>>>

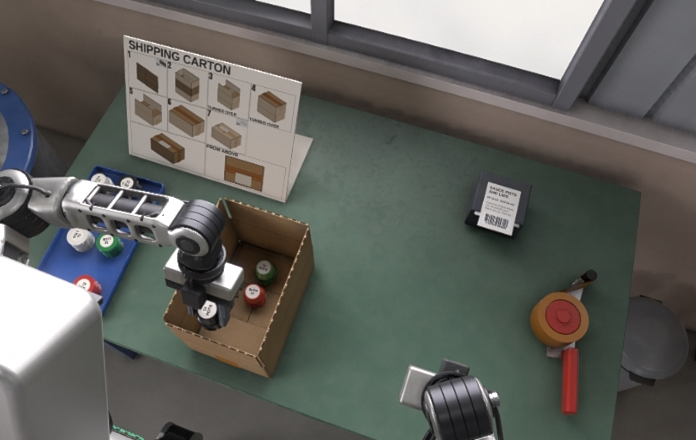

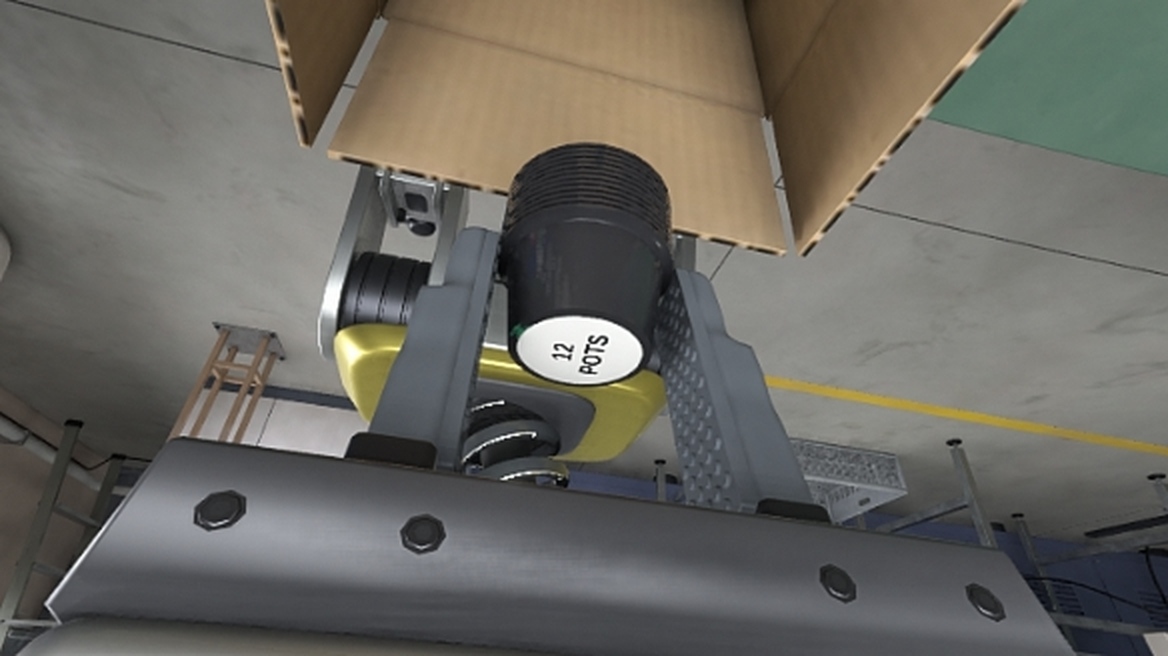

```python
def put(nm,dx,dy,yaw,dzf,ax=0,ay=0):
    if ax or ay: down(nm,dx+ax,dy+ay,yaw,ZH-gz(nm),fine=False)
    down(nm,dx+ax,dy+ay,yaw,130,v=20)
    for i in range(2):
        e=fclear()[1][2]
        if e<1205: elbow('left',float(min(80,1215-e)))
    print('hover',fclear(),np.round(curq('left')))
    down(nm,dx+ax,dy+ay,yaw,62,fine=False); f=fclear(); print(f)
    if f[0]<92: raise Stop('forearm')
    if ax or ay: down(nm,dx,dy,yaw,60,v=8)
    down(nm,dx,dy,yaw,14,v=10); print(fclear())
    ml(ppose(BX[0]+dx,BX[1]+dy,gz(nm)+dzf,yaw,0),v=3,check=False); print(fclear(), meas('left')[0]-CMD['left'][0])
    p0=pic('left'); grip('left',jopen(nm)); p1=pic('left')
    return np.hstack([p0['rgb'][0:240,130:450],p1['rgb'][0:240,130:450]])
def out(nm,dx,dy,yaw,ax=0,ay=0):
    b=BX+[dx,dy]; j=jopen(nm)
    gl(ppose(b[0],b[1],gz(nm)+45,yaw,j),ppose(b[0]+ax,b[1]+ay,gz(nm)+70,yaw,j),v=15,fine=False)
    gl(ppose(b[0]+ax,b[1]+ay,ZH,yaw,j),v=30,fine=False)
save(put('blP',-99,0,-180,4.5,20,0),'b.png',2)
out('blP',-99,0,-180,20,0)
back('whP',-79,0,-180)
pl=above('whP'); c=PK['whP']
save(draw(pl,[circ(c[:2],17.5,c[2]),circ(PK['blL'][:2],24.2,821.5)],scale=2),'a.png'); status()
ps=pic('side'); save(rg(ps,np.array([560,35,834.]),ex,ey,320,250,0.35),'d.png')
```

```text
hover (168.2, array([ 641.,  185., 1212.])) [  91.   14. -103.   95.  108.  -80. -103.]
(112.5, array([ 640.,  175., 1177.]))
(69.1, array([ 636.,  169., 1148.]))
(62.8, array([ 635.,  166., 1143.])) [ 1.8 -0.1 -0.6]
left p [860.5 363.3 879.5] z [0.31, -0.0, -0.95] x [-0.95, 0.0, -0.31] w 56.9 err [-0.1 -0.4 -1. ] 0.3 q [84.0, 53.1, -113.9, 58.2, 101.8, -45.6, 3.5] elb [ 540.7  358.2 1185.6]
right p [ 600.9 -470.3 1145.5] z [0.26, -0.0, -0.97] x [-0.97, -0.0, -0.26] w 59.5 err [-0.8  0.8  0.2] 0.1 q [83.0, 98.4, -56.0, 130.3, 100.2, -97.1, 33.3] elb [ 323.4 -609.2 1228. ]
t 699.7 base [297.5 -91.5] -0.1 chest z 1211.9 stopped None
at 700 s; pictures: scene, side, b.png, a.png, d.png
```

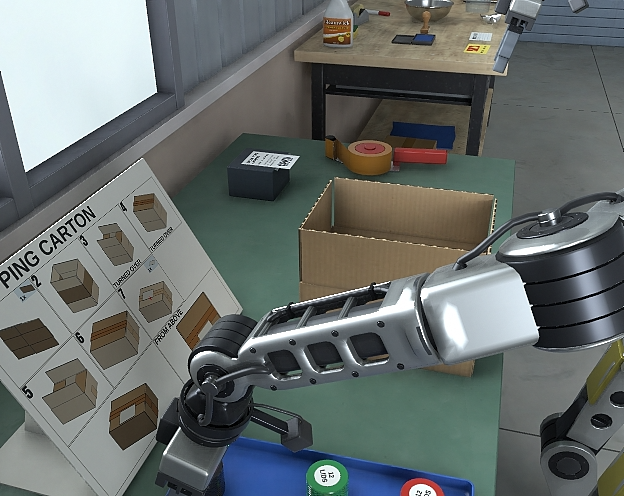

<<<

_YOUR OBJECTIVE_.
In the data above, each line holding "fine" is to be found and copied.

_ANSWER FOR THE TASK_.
    if ax or ay: down(nm,dx+ax,dy+ay,yaw,ZH-gz(nm),fine=False)
    down(nm,dx+ax,dy+ay,yaw,62,fine=False); f=fclear(); print(f)
    gl(ppose(b[0],b[1],gz(nm)+45,yaw,j),ppose(b[0]+ax,b[1]+ay,gz(nm)+70,yaw,j),v=15,fine=False)
    gl(ppose(b[0]+ax,b[1]+ay,ZH,yaw,j),v=30,fine=False)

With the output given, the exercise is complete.